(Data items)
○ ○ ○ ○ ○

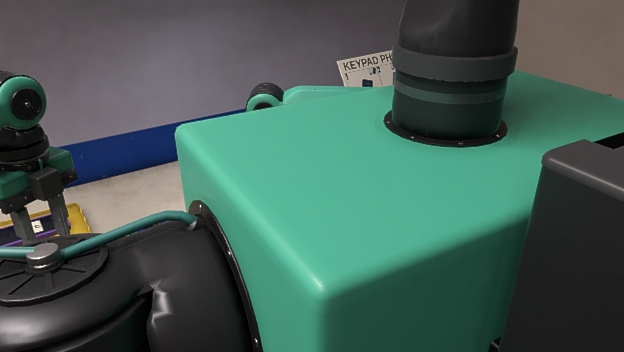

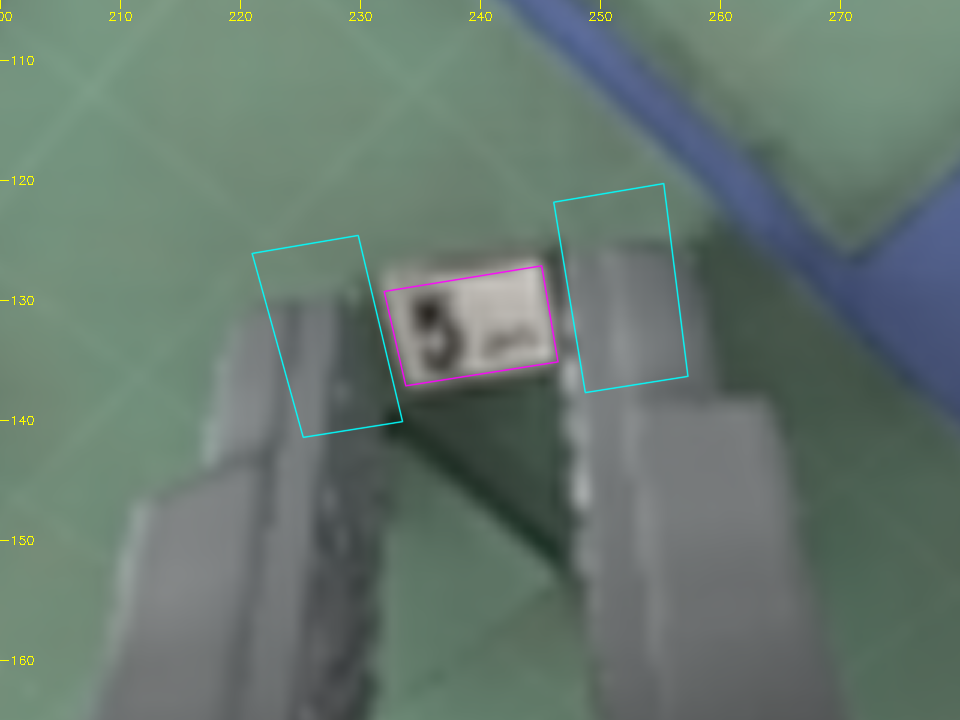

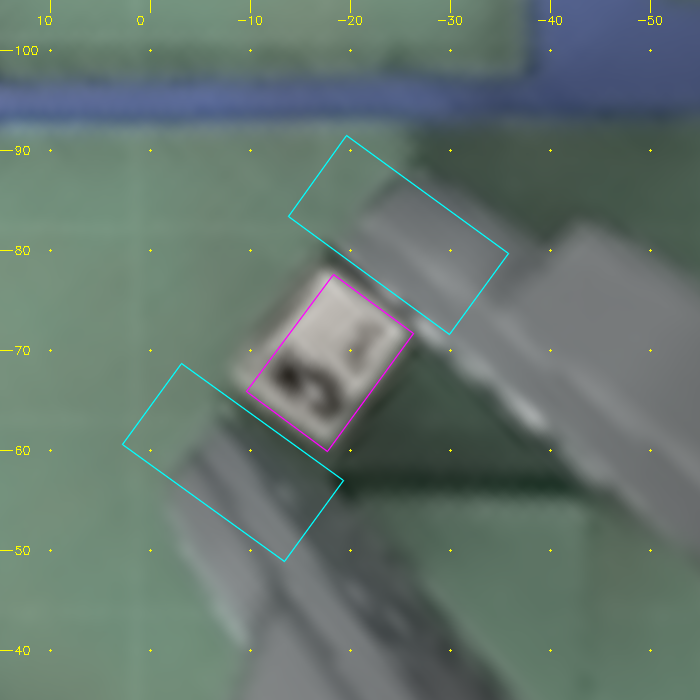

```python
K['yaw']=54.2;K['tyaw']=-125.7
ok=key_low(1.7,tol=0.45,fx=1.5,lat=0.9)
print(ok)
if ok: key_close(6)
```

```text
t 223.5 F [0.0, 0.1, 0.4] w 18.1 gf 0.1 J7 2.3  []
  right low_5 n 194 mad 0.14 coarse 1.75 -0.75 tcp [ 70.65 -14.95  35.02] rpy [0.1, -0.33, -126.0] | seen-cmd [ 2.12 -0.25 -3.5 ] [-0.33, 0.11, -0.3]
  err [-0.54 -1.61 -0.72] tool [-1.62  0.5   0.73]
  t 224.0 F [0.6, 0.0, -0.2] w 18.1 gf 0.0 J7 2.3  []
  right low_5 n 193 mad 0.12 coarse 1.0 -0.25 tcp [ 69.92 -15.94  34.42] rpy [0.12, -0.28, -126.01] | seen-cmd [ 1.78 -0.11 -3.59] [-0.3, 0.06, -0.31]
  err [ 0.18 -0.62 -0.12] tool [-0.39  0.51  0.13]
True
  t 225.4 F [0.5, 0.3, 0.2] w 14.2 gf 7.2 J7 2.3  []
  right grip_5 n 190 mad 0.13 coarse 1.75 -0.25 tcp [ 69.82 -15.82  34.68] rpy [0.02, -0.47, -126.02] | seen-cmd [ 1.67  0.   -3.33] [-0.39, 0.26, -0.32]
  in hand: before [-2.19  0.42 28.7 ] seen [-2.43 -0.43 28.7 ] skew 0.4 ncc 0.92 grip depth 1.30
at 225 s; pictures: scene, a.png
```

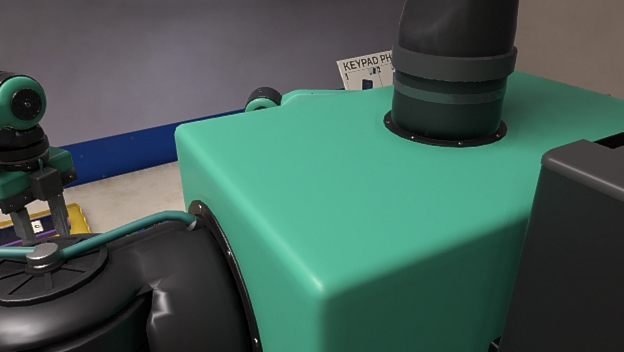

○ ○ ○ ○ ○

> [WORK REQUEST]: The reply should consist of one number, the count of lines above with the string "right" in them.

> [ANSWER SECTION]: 3